C. Pour une programmation réaliste et ambitieuse

PNC-France relève que toutes les études sérieuses montrent que la décarbonation de notre société passera en grande partie par la substitution aux combustibles fossiles d’une électricité décarbonée et maîtrisée, et des EnR thermiques. Alors que les combustibles fossiles fournissent encore les deux tiers de notre énergie, le Président ne propose qu’une croissance de 60 % de la consommation d’électricité, soit 750 TWh, bien inférieure à celle de 80 à 90 % environ, recommandée par nos Académies (et retenue par nos voisins), soit 900 TWh, qui nécessitera donc une capacité de production de 1000TWh au moins. Et il ne fait qu’effleurer la question des ENR thermiques, alors que la Cour des Comptes en avait souligné l’importance.

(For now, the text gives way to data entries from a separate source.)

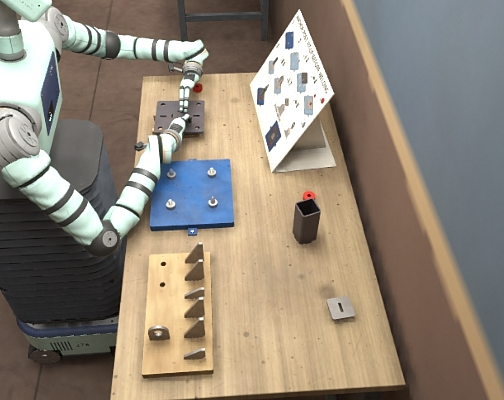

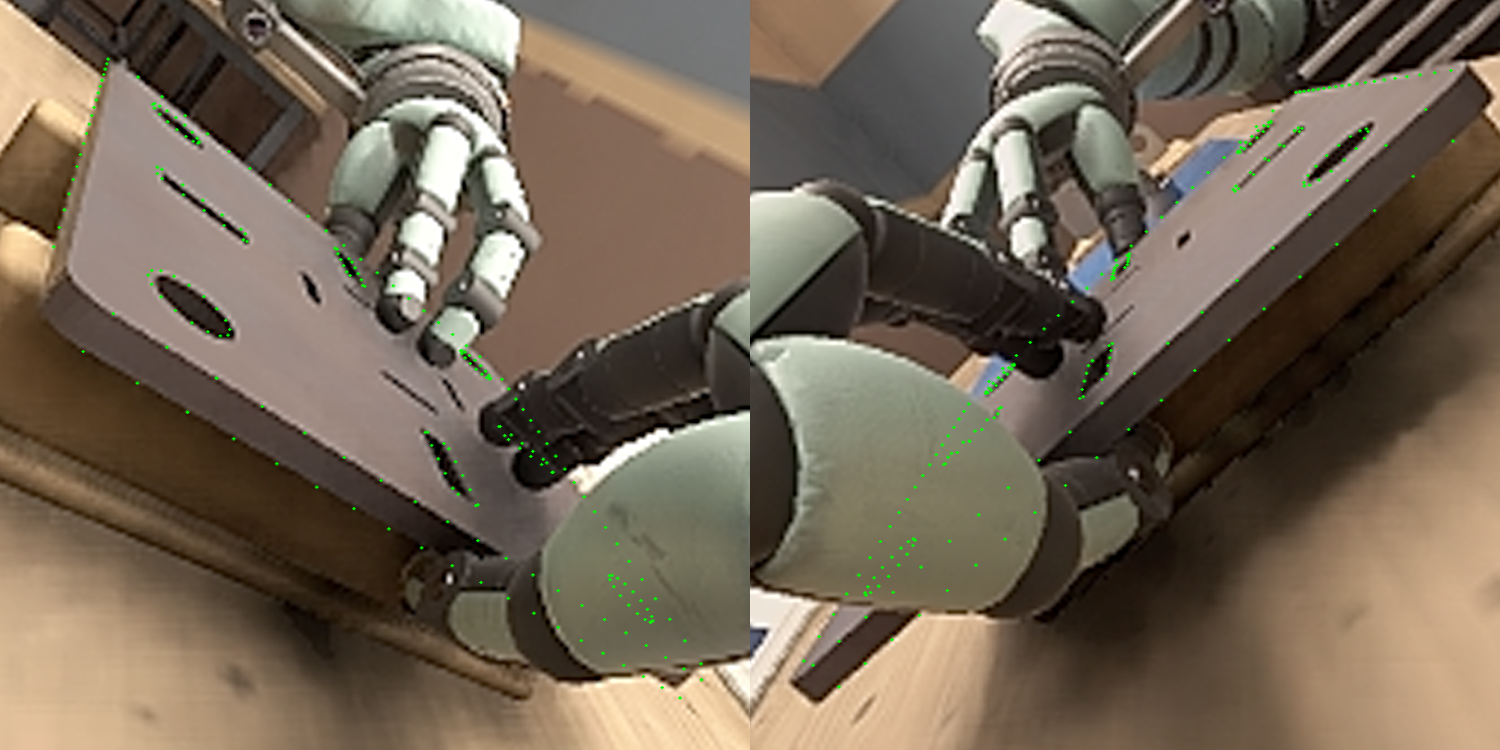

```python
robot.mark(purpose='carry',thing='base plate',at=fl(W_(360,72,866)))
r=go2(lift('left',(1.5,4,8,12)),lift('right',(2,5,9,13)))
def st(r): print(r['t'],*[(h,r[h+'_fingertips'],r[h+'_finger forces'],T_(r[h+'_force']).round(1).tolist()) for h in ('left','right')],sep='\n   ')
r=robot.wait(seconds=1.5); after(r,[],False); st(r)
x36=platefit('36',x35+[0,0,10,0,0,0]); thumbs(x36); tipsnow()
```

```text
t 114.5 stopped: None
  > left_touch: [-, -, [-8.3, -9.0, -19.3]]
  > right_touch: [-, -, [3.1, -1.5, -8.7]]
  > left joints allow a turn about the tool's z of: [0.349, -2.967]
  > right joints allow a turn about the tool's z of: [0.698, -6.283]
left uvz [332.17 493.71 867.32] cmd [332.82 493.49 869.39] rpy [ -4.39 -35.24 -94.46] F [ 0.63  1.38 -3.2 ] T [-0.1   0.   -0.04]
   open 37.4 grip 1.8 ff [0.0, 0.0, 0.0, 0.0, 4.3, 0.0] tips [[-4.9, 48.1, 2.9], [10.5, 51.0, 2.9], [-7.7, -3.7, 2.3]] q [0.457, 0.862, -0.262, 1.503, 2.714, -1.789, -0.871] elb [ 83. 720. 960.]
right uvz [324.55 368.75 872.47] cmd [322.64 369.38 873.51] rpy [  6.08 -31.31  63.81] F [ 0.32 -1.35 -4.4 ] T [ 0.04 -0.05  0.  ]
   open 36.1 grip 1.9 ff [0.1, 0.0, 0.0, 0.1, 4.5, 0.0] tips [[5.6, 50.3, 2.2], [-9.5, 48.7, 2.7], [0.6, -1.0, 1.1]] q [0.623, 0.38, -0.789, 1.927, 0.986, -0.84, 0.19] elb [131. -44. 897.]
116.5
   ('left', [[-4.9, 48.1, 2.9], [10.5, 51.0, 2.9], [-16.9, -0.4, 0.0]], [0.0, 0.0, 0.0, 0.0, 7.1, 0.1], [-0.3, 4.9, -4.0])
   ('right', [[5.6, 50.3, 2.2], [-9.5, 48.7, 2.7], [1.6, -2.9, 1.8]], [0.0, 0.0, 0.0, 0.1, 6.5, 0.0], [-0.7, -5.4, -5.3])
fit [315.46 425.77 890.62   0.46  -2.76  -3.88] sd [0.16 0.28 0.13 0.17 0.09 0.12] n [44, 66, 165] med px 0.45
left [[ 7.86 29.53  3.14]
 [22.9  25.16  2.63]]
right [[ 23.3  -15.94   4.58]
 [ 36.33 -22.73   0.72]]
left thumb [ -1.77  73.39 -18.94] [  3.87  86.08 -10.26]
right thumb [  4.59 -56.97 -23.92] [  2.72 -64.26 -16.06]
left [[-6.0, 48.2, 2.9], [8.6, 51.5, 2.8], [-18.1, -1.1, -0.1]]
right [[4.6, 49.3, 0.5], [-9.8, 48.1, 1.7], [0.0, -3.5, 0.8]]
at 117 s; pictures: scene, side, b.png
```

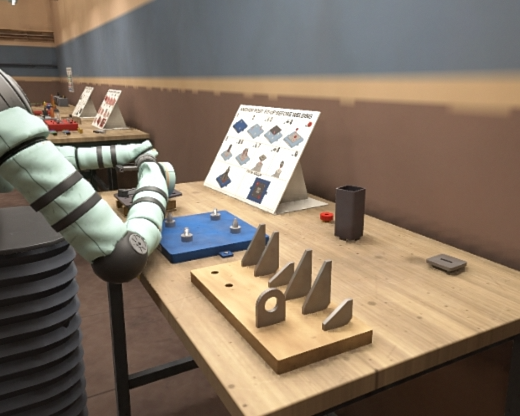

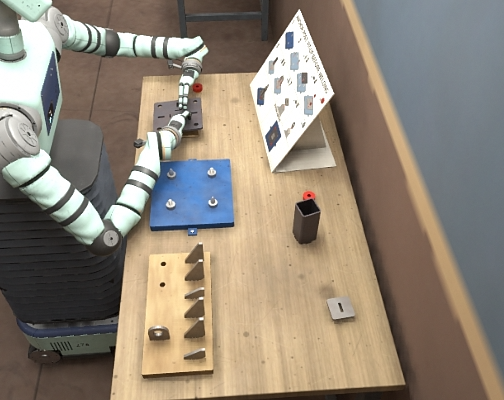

Quelle que soit l’importance du programme EnR proposé, et la rapidité d’une mise en œuvre (reposant sur des importations massives d’éoliennes et de panneaux solaires), l’approvisionnement en électricité restera critique, comme constaté cet hiver, compte tenu du caractère aléatoire de leurs productions. L’arrêt accéléré de capacités de production pilotables (centrales nucléaires, à charbon et au lignite) en France et en Europe d’ici 2030 est très préoccupante et il est devenu inévitable, compte-tenu de l’immobilisme constaté depuis 10 ans, de recourir à la construction en urgence de centrales à gaz de transition, un combustible dont l’actualité rend l’approvisionnement encore plus problématique.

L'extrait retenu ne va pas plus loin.